Fritzl 'may have been in the area of murder'
Police in Austria are examining links between the murder of a young woman and the man who has confessed to holding his daughter captive for 24 years and fathering her seven children.
The body of Martina Posch was discovered 22 years ago near a lake where Josef Fritzl owned property.
Martina, who was 17, had vanished 10 days earlier.
Her corpse was found on the shore of Mondsee lake near Salzburg.
She was believed to have been raped.
Alois Lissl, chief of police of Upper Austria province, said that although no evidence had surfaced so far, police have widened their investigation into the unsolved murder 22 years ago to include Fritzl because he could have been in the area at the 'time and place' of the killing.
“We have found no sign” of a concrete link up to now, Mr Lissl said.
But he added Fritzl would be asked for an alibi because the property owned by his wife could mean he was in the area when Posch was killed.
“We are looking at the case from a third angle,” he said.
Fritzl has admitted keeping his daughter Elisabeth in a secret dungeon underneath his home in the town of Amstetten where she had the seven children by him.
Hospital personnel in Lower Austria, meanwhile, fought to save the life of Elisabeth’s 19-year-old daughter Kerstin whose emergency admission to hospital triggered the discovery that her family had been imprisoned and terrorised for decades.
Her condition was critical but stable.
She is the eldest of the seven children Fritzl fathered with his daughter.
Kerstin, who is in an induced coma, is undergoing dialysis because of the effects of lack of oxygen. She was brought to the hospital unconscious and later suffered seizures.
The fate of her family came to light after doctors, mystified by her ailment, publicly appealed for her mother to come forward because they needed her medical history.

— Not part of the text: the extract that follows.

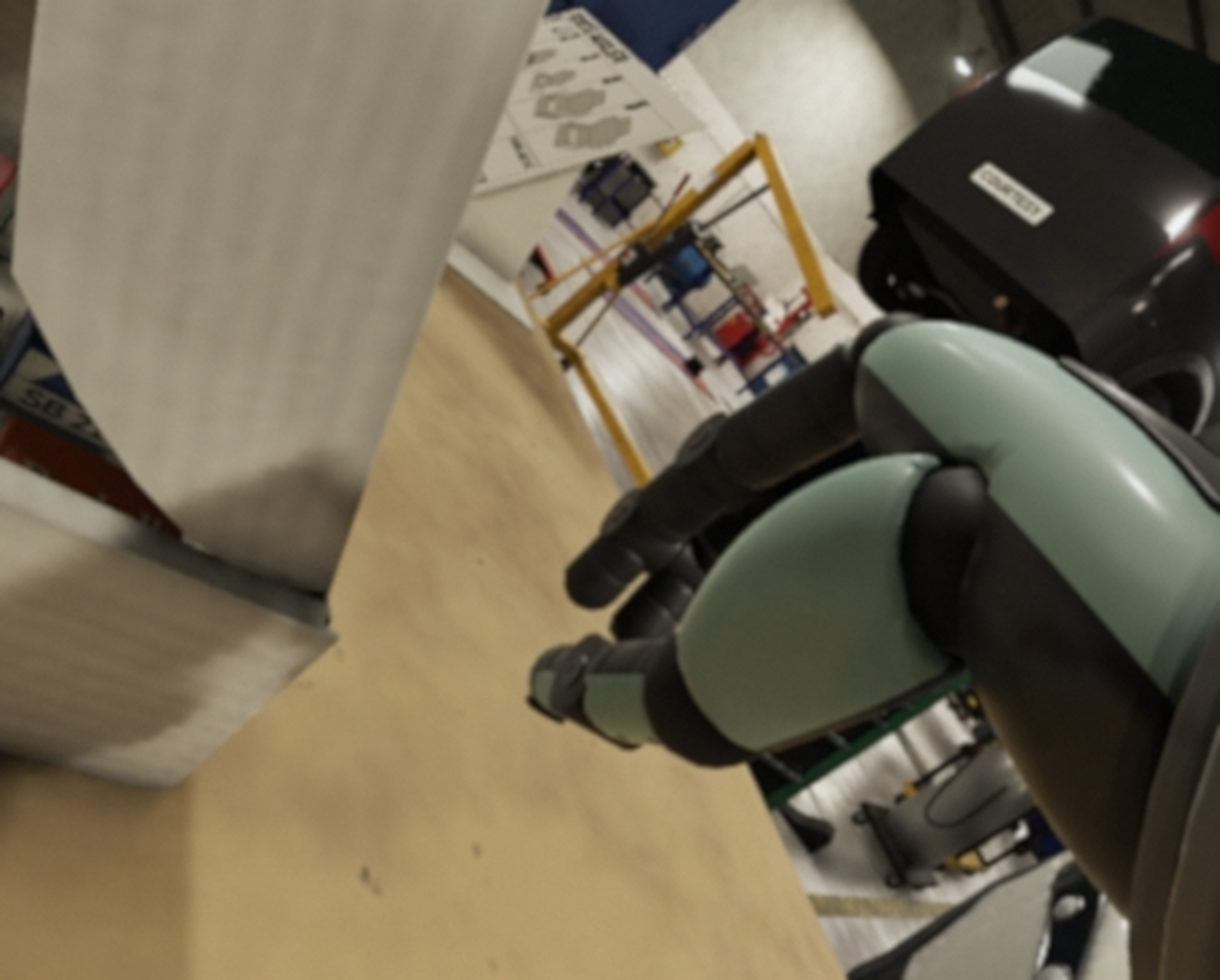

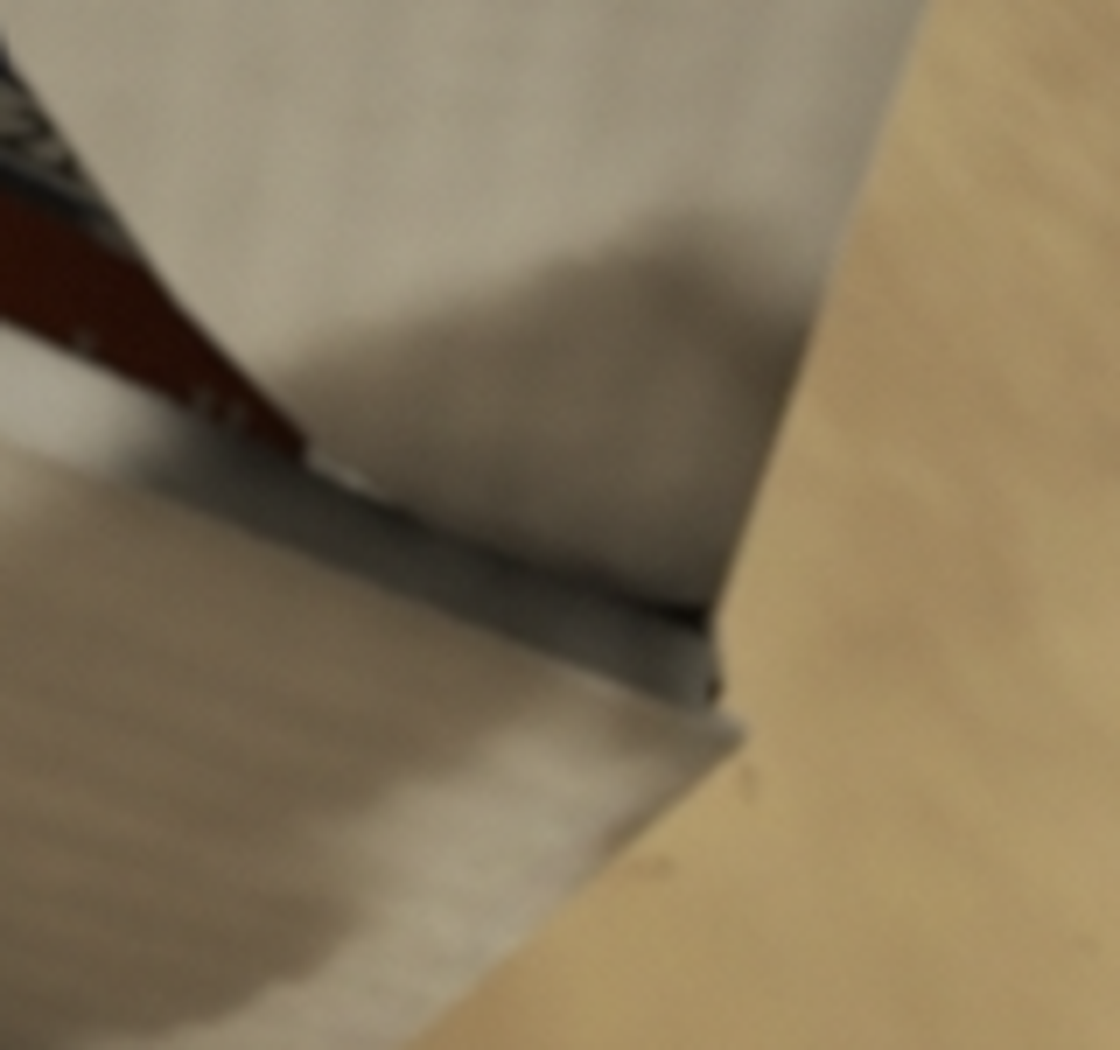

Authorities were providing little information about Fritzl, 73, who they say has confessed to locking up Elisabeth since she was 18 and repeatedly raping her. He said he incinerated the body of one of her children, who died in infancy.
Leopold Etz, chief of homicide for Lower Austria province, said authorities were confident that Fritzl acted alone.
“I think we can rule out accomplices,” he said.
He said DNA tests confirmed that no other man entered the soundproof cellar rooms Fritzl made into a prison below his home.
Fritzl let his wife Rosemarie believe that Elisabeth had run away to join a religious cult when she disappeared, and authorities say there was no evidence she knew what was going on.